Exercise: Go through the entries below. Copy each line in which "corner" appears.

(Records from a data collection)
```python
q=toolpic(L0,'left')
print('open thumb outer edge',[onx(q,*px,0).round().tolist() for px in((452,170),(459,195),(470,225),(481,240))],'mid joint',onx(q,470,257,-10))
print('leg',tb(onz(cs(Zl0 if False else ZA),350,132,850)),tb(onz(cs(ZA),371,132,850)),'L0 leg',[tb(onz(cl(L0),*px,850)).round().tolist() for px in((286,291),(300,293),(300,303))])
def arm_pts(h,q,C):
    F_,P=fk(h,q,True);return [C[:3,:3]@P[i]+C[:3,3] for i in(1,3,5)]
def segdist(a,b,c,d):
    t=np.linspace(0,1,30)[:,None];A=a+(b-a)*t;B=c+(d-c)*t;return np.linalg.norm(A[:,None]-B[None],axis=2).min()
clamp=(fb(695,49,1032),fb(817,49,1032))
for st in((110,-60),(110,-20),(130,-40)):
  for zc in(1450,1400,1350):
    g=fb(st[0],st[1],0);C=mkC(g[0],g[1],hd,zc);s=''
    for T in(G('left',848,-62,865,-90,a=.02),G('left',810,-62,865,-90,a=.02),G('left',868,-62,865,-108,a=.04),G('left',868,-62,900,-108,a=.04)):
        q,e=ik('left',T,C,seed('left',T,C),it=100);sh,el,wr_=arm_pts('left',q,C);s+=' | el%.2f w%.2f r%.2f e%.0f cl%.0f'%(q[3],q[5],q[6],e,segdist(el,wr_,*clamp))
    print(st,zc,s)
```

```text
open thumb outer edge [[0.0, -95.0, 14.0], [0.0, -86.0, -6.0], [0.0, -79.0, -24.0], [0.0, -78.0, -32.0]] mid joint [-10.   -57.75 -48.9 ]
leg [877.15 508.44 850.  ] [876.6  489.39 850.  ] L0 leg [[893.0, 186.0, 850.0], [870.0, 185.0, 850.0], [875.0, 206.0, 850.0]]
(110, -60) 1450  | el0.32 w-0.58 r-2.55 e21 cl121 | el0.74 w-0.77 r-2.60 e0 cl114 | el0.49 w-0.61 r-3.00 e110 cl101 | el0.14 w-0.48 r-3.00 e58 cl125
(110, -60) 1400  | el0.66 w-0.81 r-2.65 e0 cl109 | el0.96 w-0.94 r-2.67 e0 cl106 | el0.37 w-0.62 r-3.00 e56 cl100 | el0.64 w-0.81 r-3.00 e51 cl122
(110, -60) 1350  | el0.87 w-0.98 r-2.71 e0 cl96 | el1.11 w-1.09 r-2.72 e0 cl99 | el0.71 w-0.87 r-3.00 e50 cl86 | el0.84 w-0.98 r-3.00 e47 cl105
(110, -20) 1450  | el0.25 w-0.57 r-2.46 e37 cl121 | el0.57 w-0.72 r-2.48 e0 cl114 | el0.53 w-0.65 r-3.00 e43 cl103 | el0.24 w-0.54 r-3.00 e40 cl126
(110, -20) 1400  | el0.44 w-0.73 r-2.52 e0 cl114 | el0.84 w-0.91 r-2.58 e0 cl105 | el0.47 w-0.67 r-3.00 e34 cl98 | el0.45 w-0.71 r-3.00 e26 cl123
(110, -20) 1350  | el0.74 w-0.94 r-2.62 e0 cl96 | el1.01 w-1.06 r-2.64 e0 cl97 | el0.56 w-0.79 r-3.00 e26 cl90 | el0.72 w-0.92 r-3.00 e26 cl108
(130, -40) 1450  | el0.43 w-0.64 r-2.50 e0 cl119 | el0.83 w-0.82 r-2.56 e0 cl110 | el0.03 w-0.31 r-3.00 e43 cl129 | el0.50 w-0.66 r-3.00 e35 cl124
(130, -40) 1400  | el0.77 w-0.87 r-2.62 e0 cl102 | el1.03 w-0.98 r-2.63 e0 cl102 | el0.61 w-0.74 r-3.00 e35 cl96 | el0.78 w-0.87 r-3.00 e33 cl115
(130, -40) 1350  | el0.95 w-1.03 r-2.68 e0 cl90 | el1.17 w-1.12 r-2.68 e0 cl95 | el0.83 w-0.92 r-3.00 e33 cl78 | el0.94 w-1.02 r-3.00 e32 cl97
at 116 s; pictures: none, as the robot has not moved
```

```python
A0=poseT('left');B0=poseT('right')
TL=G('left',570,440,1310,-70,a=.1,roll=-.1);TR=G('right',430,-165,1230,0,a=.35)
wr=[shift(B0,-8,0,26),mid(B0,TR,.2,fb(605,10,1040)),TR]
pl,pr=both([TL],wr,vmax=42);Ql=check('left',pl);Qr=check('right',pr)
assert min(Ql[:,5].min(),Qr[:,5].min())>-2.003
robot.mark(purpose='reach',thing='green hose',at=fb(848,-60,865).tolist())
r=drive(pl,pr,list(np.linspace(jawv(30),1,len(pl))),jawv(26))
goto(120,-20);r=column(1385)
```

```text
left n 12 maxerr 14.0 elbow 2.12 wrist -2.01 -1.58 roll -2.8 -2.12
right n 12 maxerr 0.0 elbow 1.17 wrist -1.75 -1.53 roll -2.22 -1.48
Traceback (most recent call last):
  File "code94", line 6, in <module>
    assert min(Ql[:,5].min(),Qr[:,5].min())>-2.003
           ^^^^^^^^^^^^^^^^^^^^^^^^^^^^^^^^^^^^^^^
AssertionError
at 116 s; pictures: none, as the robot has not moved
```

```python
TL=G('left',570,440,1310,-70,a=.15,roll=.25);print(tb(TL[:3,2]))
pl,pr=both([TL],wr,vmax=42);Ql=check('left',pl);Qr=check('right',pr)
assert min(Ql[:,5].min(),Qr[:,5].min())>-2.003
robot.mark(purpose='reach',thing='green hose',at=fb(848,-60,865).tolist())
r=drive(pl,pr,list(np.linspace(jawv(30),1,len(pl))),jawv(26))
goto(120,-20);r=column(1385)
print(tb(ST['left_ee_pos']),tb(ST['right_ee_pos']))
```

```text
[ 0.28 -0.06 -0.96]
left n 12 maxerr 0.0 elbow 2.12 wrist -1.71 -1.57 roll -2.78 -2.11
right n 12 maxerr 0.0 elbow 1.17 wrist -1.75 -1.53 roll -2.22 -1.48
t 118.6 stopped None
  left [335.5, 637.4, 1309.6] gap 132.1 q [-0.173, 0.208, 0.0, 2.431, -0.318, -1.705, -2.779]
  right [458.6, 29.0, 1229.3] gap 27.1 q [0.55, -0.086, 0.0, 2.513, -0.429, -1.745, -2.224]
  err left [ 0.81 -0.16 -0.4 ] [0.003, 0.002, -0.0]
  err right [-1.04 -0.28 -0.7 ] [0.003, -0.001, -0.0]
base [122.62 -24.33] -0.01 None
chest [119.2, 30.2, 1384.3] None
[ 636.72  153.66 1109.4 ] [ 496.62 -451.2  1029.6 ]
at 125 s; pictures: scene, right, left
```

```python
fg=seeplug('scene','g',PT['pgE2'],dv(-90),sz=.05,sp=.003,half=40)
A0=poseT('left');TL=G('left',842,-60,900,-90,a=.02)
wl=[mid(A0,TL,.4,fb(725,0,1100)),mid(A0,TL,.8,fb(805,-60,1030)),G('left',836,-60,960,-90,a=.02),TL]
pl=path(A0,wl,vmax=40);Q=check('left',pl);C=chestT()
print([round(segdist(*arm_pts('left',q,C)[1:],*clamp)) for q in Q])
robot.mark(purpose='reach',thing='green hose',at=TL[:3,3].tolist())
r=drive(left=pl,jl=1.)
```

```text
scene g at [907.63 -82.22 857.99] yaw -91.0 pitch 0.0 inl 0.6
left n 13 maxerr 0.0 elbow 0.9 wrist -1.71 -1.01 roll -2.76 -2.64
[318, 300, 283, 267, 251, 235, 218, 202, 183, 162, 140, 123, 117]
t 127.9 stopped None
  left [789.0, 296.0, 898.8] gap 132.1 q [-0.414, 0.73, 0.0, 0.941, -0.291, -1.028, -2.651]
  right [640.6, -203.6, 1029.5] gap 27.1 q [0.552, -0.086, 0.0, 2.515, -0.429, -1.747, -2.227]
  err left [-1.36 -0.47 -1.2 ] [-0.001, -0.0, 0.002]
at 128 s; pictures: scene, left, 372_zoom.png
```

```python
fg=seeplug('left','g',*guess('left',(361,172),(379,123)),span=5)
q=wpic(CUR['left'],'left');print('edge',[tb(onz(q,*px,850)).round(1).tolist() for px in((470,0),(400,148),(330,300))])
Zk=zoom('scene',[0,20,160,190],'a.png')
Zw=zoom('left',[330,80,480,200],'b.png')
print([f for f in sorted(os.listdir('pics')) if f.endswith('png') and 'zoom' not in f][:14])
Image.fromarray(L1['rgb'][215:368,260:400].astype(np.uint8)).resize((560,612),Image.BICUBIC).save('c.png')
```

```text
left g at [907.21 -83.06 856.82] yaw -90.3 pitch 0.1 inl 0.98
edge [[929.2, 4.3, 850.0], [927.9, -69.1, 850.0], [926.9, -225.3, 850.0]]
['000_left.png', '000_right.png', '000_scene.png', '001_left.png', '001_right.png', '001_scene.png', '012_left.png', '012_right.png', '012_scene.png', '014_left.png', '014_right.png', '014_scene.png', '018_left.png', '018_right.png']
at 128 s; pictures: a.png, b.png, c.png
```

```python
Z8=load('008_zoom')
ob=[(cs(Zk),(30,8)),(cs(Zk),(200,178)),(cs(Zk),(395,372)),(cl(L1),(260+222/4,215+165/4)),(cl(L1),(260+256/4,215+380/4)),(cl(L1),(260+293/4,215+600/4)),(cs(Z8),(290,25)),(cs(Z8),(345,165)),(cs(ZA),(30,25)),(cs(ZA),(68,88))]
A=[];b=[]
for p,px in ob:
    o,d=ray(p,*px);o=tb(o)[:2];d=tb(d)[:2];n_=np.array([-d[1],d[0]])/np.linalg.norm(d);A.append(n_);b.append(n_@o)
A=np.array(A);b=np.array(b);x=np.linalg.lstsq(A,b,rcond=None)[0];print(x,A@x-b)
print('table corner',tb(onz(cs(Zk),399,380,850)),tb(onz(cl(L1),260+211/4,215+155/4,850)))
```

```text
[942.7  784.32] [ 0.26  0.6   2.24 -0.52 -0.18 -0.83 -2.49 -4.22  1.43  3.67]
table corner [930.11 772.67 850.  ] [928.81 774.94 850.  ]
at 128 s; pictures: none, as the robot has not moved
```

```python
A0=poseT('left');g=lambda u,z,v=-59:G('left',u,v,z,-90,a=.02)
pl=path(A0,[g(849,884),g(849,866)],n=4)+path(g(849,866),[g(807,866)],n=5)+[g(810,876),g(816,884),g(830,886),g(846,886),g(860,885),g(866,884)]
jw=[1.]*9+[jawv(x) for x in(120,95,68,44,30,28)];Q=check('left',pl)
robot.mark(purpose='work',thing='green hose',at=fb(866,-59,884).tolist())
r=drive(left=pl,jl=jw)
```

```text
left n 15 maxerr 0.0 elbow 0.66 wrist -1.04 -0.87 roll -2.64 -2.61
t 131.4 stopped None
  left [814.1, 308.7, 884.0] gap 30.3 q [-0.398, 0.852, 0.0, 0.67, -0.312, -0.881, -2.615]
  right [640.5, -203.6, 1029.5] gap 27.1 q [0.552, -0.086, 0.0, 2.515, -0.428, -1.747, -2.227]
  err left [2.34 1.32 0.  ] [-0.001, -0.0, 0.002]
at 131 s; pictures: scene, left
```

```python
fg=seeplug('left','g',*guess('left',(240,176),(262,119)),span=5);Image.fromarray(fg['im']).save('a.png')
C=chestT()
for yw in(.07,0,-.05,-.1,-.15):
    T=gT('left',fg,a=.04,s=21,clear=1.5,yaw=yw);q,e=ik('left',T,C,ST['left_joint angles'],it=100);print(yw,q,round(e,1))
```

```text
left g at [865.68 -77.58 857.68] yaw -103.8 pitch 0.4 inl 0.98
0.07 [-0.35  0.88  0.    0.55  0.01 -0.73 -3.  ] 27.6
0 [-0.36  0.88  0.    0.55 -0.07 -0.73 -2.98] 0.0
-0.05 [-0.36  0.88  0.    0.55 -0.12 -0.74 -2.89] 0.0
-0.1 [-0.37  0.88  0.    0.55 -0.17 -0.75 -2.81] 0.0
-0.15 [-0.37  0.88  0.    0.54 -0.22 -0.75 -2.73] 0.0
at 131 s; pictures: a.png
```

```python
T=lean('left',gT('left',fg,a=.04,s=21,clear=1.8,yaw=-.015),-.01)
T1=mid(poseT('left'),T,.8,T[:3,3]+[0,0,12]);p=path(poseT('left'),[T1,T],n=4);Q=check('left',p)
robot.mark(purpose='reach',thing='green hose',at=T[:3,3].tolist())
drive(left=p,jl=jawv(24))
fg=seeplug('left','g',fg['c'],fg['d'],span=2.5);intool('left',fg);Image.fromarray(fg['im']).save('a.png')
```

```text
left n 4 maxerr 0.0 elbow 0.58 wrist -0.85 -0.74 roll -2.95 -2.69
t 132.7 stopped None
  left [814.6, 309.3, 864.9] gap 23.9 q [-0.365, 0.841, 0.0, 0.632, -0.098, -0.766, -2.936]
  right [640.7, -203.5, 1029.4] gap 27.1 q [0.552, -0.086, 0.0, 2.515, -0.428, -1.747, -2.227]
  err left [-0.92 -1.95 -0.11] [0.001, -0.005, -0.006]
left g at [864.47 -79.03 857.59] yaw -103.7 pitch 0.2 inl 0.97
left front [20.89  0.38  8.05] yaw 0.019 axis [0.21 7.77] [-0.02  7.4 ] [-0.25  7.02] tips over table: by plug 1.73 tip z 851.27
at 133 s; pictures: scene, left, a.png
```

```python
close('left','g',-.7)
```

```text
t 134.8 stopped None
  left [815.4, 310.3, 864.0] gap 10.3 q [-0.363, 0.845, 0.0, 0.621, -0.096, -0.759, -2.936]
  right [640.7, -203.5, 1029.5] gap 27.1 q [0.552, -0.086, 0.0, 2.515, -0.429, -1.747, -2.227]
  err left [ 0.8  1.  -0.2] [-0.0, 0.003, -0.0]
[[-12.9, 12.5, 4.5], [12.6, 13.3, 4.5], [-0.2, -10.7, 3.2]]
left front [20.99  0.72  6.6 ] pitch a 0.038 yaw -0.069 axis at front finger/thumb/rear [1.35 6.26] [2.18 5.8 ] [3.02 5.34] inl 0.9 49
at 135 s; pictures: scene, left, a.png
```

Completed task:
print('table corner',tb(onz(cs(Zk),399,380,850)),tb(onz(cl(L1),260+211/4,215+155/4,850)))
table corner [930.11 772.67 850.  ] [928.81 774.94 850.  ]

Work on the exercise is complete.